This highly humorous reading experience is Hughes's biggest work: sixteen years in the making. He explains, in a suitably dry (as he admits) post-script, his point. He wished to create a grand story-cycle that had connections and references between all stories at every point in it with stories from any other point. Thus cometh this book: a testing snippet of a bigger cycle he wishes to work his entire oeuvre into. Reading the sixty-two short pieces: stories, asides, extended puns and shaggy dog stories, one comes across moments that feel almost like extra-textual shout-outs and in-jokes, causing a smirk of appreciation. But on reading again, one realises that the reference is an in-joke to the rest of the volume. For the most part, it is akin to being held in a web of Hughes's creation; all sticky and multiple-stringed. For a project that claims by its end to encompass the universe entire as the forum and home of all tall tales and improbabilities, it is remarkably self-contained in referring only to itself. This is perhaps wise; external references become dated. The exercise in creating a total interconnectedness of fiction can only happen, if it is to stand the test of time, within the walls of itself. Thus the playing with the fundamental physics of narrative, while fun, is an enclosed experiment, ultimately a vanity project. Thankfully, the surreal content of the stories means that it is being undertaken with tongue firmly in cheek.

Hughes here is at his most sprightly; a scamp, a will o' the wisp, a charlatan and trickster, playing with the essence of narrative itself. Claiming by the end that it is possible to stretch the fabric of narrative reality, and by extension what that reality means to us, as reading, thinking, self-describing beings, by the stretching of tales. He elongates them into the tallest balustrades of nonsense possible to prop up an ambitious idea.
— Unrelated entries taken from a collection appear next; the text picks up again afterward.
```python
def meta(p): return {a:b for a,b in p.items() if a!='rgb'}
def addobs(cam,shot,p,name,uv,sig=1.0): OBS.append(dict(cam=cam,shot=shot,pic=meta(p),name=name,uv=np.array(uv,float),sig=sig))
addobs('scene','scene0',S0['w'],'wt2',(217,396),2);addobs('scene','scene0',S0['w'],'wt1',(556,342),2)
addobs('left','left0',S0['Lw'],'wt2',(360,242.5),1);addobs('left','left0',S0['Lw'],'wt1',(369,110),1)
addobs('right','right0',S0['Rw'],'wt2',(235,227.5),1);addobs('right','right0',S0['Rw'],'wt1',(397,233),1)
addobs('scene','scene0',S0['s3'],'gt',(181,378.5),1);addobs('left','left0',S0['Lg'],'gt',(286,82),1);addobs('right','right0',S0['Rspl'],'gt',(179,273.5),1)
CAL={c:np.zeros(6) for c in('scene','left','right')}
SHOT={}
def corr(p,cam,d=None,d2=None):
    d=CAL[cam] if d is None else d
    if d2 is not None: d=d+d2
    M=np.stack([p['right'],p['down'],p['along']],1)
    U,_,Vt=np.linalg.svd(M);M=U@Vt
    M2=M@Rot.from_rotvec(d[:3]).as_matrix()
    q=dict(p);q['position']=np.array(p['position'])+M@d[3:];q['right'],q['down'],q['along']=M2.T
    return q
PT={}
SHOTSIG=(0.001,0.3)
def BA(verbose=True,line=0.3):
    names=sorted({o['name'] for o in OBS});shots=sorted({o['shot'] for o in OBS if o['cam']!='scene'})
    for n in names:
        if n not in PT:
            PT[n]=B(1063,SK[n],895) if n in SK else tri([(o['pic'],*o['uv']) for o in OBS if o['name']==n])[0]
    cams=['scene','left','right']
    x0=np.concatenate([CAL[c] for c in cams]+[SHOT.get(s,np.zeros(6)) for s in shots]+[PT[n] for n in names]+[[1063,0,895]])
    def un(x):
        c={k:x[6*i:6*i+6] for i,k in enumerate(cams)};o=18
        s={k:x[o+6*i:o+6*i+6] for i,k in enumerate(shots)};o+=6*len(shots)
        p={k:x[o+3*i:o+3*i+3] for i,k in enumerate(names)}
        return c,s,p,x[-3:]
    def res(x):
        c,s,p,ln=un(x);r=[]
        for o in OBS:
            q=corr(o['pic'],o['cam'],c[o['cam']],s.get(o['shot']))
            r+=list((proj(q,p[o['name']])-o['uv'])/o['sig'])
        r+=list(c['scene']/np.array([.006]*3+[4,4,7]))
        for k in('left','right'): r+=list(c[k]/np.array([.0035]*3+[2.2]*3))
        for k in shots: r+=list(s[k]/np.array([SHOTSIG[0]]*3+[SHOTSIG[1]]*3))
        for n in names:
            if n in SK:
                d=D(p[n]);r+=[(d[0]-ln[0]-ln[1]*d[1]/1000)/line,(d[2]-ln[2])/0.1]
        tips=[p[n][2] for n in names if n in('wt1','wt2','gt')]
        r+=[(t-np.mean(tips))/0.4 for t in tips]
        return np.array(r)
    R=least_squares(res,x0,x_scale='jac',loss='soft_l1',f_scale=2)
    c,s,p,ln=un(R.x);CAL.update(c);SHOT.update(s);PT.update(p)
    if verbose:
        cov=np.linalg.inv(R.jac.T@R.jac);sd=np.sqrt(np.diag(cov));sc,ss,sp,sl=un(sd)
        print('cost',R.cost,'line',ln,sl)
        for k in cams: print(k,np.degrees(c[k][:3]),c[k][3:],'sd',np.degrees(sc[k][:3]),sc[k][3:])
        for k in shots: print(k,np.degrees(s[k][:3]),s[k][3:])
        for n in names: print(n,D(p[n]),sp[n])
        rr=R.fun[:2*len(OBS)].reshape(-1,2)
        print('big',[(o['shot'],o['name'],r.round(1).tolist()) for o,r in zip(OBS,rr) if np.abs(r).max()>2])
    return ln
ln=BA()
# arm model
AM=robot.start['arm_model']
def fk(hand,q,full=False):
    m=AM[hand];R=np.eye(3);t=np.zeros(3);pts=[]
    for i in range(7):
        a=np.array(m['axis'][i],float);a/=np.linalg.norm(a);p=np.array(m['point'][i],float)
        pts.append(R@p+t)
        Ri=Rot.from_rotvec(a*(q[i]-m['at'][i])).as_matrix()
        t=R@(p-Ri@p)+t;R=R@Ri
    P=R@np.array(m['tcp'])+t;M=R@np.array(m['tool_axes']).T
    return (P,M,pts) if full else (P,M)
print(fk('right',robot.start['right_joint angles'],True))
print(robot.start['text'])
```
For as I read, I received the idea that Hughes's stories, instead of using narrative fast to explain the human condition of self-description by word and deed, are themselves the metaphor for self-description. For that which describes - even a joke or a ridiculous tale about space dragons or a shop that sells rain - will be constructed by a mind that will have a reason for speaking: to entertain, to historicise, to use words to put their thoughts into focus. By creating a story cycle, by playing with the essence of what is expected in a story, in a collection of stories, that tool of self-description is itself now being described.

What Hughes's actual thoughts may be shift in and out of focus; he's a past master at shielding his opinions. The polemic behind choice of subject matter is secondary to the experiment. And the experiment inevitably comes up against the limits of narrative. It, and therefore we as its users, cannot escape the condition of being who we are. The actual technicalities of writing the stories; presenting skewed perceptions, playing with conventions of expected narrative form, gambolling through wordplay and breaking through the fourth wall  is what it is all about.

The experiment proceeds through the use of meta-fictional effect. There are frequent allusions to the book itself, the writer who writes, and the reader who reads. For example, among the charming stories of recognisable fiction (e.g. The Man Who Threw His Voice, The Golden Fleas, The West Pole, The Minotaur in Pamplona, Wood for the Trees and The Mirror in the Looking Glass), are the bits of narrative framing device; inter-story chitchat and story introduction by the linking characters: the narrator Napoleon and the barman Hywel. Then there are those - more especially in the first part with the Tall Tale pub as the setting - that present as interactive with Napoleon and Hywel, as the narrators are quizzed and interrupted in their story telling (e.g. Ghost Holiday, The Story With a Clever Title). A book as a separate entity being written in is first mentioned in Knight on a Bear Mountain, and Hughes as an author is mentioned first in The Story With a Clever Title, as Napoleon and Hywel debate the point of a reader's and character's relationship with the manuscript when they discover that one of the pub's patron's (Hughes) has on him the story as it is being read by Napoleon on a piece of paper, within the story…And again Hughes returns at the end, as a final story-telling voice to finish the collection.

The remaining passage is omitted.